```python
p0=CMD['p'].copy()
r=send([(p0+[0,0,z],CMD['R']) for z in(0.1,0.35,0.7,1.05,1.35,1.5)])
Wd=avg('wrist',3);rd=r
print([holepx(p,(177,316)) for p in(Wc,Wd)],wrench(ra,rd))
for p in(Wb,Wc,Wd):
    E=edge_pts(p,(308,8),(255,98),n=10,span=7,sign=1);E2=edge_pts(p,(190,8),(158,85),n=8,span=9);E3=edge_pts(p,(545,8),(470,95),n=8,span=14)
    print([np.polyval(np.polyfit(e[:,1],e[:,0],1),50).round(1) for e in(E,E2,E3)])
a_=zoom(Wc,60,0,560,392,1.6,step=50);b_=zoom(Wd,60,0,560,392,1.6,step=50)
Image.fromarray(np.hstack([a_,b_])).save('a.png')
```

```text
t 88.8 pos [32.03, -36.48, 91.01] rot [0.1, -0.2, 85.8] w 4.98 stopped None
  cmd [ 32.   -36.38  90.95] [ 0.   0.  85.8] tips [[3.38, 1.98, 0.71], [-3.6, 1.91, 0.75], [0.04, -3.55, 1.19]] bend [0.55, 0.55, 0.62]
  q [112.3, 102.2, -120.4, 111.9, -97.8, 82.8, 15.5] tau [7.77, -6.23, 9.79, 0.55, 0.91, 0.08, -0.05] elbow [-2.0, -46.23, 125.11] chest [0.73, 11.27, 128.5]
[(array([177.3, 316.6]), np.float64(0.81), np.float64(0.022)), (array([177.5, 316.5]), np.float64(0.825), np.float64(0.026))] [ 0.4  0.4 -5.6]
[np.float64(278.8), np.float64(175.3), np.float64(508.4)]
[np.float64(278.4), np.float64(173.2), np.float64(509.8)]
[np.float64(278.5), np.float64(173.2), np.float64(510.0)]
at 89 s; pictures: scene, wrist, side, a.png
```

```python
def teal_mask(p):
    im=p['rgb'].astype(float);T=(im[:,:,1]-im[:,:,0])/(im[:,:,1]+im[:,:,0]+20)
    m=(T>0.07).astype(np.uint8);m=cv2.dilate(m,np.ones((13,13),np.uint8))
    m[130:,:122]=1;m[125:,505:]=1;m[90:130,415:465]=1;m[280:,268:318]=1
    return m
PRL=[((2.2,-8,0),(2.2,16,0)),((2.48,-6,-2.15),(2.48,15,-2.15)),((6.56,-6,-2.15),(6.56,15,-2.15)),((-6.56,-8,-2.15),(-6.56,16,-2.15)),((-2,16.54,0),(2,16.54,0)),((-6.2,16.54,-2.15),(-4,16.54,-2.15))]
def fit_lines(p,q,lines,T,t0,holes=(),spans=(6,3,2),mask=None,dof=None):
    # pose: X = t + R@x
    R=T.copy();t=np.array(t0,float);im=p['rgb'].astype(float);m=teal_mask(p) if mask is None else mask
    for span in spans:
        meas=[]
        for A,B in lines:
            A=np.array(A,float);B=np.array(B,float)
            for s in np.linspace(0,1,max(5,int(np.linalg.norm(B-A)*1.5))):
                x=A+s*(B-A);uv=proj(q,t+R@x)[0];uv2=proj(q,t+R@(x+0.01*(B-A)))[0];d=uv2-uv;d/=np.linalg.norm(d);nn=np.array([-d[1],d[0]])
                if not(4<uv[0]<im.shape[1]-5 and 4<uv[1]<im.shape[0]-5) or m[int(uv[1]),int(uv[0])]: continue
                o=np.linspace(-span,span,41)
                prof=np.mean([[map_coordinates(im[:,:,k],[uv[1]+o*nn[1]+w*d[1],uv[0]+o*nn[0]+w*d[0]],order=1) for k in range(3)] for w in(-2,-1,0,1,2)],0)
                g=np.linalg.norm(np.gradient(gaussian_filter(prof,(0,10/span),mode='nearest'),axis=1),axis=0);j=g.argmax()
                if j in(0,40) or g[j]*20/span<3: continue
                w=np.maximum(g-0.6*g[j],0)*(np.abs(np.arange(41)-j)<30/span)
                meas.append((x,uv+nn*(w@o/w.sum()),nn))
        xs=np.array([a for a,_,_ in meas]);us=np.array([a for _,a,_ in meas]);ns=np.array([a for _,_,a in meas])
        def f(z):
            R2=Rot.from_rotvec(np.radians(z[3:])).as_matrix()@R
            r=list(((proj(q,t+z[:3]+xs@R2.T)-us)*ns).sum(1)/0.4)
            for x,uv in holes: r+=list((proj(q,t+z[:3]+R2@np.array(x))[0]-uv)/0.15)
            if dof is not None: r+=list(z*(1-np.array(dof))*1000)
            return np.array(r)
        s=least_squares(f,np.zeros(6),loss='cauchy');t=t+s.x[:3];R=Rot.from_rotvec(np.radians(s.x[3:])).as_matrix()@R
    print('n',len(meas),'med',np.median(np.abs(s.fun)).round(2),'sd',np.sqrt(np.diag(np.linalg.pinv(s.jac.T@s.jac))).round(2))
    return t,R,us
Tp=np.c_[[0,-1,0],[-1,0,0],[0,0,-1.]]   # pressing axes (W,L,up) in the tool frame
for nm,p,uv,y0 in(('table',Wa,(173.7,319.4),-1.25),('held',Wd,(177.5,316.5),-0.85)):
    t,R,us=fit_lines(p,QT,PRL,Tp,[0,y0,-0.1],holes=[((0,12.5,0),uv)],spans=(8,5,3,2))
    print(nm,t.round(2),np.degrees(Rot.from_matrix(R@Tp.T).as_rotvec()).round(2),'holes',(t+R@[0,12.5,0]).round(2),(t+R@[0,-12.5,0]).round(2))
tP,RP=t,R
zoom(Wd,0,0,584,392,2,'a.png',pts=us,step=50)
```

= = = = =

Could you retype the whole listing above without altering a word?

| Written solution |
```python
p0=CMD['p'].copy()
r=send([(p0+[0,0,z],CMD['R']) for z in(0.1,0.35,0.7,1.05,1.35,1.5)])
Wd=avg('wrist',3);rd=r
print([holepx(p,(177,316)) for p in(Wc,Wd)],wrench(ra,rd))
for p in(Wb,Wc,Wd):
    E=edge_pts(p,(308,8),(255,98),n=10,span=7,sign=1);E2=edge_pts(p,(190,8),(158,85),n=8,span=9);E3=edge_pts(p,(545,8),(470,95),n=8,span=14)
    print([np.polyval(np.polyfit(e[:,1],e[:,0],1),50).round(1) for e in(E,E2,E3)])
a_=zoom(Wc,60,0,560,392,1.6,step=50);b_=zoom(Wd,60,0,560,392,1.6,step=50)
Image.fromarray(np.hstack([a_,b_])).save('a.png')
```

```text
t 88.8 pos [32.03, -36.48, 91.01] rot [0.1, -0.2, 85.8] w 4.98 stopped None
  cmd [ 32.   -36.38  90.95] [ 0.   0.  85.8] tips [[3.38, 1.98, 0.71], [-3.6, 1.91, 0.75], [0.04, -3.55, 1.19]] bend [0.55, 0.55, 0.62]
  q [112.3, 102.2, -120.4, 111.9, -97.8, 82.8, 15.5] tau [7.77, -6.23, 9.79, 0.55, 0.91, 0.08, -0.05] elbow [-2.0, -46.23, 125.11] chest [0.73, 11.27, 128.5]
[(array([177.3, 316.6]), np.float64(0.81), np.float64(0.022)), (array([177.5, 316.5]), np.float64(0.825), np.float64(0.026))] [ 0.4  0.4 -5.6]
[np.float64(278.8), np.float64(175.3), np.float64(508.4)]
[np.float64(278.4), np.float64(173.2), np.float64(509.8)]
[np.float64(278.5), np.float64(173.2), np.float64(510.0)]
at 89 s; pictures: scene, wrist, side, a.png
```

```python
def teal_mask(p):
    im=p['rgb'].astype(float);T=(im[:,:,1]-im[:,:,0])/(im[:,:,1]+im[:,:,0]+20)
    m=(T>0.07).astype(np.uint8);m=cv2.dilate(m,np.ones((13,13),np.uint8))
    m[130:,:122]=1;m[125:,505:]=1;m[90:130,415:465]=1;m[280:,268:318]=1
    return m
PRL=[((2.2,-8,0),(2.2,16,0)),((2.48,-6,-2.15),(2.48,15,-2.15)),((6.56,-6,-2.15),(6.56,15,-2.15)),((-6.56,-8,-2.15),(-6.56,16,-2.15)),((-2,16.54,0),(2,16.54,0)),((-6.2,16.54,-2.15),(-4,16.54,-2.15))]
def fit_lines(p,q,lines,T,t0,holes=(),spans=(6,3,2),mask=None,dof=None):
    # pose: X = t + R@x
    R=T.copy();t=np.array(t0,float);im=p['rgb'].astype(float);m=teal_mask(p) if mask is None else mask
    for span in spans:
        meas=[]
        for A,B in lines:
            A=np.array(A,float);B=np.array(B,float)
            for s in np.linspace(0,1,max(5,int(np.linalg.norm(B-A)*1.5))):
                x=A+s*(B-A);uv=proj(q,t+R@x)[0];uv2=proj(q,t+R@(x+0.01*(B-A)))[0];d=uv2-uv;d/=np.linalg.norm(d);nn=np.array([-d[1],d[0]])
                if not(4<uv[0]<im.shape[1]-5 and 4<uv[1]<im.shape[0]-5) or m[int(uv[1]),int(uv[0])]: continue
                o=np.linspace(-span,span,41)
                prof=np.mean([[map_coordinates(im[:,:,k],[uv[1]+o*nn[1]+w*d[1],uv[0]+o*nn[0]+w*d[0]],order=1) for k in range(3)] for w in(-2,-1,0,1,2)],0)
                g=np.linalg.norm(np.gradient(gaussian_filter(prof,(0,10/span),mode='nearest'),axis=1),axis=0);j=g.argmax()
                if j in(0,40) or g[j]*20/span<3: continue
                w=np.maximum(g-0.6*g[j],0)*(np.abs(np.arange(41)-j)<30/span)
                meas.append((x,uv+nn*(w@o/w.sum()),nn))
        xs=np.array([a for a,_,_ in meas]);us=np.array([a for _,a,_ in meas]);ns=np.array([a for _,_,a in meas])
        def f(z):
            R2=Rot.from_rotvec(np.radians(z[3:])).as_matrix()@R
            r=list(((proj(q,t+z[:3]+xs@R2.T)-us)*ns).sum(1)/0.4)
            for x,uv in holes: r+=list((proj(q,t+z[:3]+R2@np.array(x))[0]-uv)/0.15)
            if dof is not None: r+=list(z*(1-np.array(dof))*1000)
            return np.array(r)
        s=least_squares(f,np.zeros(6),loss='cauchy');t=t+s.x[:3];R=Rot.from_rotvec(np.radians(s.x[3:])).as_matrix()@R
    print('n',len(meas),'med',np.median(np.abs(s.fun)).round(2),'sd',np.sqrt(np.diag(np.linalg.pinv(s.jac.T@s.jac))).round(2))
    return t,R,us
Tp=np.c_[[0,-1,0],[-1,0,0],[0,0,-1.]]   # pressing axes (W,L,up) in the tool frame
for nm,p,uv,y0 in(('table',Wa,(173.7,319.4),-1.25),('held',Wd,(177.5,316.5),-0.85)):
    t,R,us=fit_lines(p,QT,PRL,Tp,[0,y0,-0.1],holes=[((0,12.5,0),uv)],spans=(8,5,3,2))
    print(nm,t.round(2),np.degrees(Rot.from_matrix(R@Tp.T).as_rotvec()).round(2),'holes',(t+R@[0,12.5,0]).round(2),(t+R@[0,-12.5,0]).round(2))
tP,RP=t,R
zoom(Wd,0,0,584,392,2,'a.png',pts=us,step=50)
```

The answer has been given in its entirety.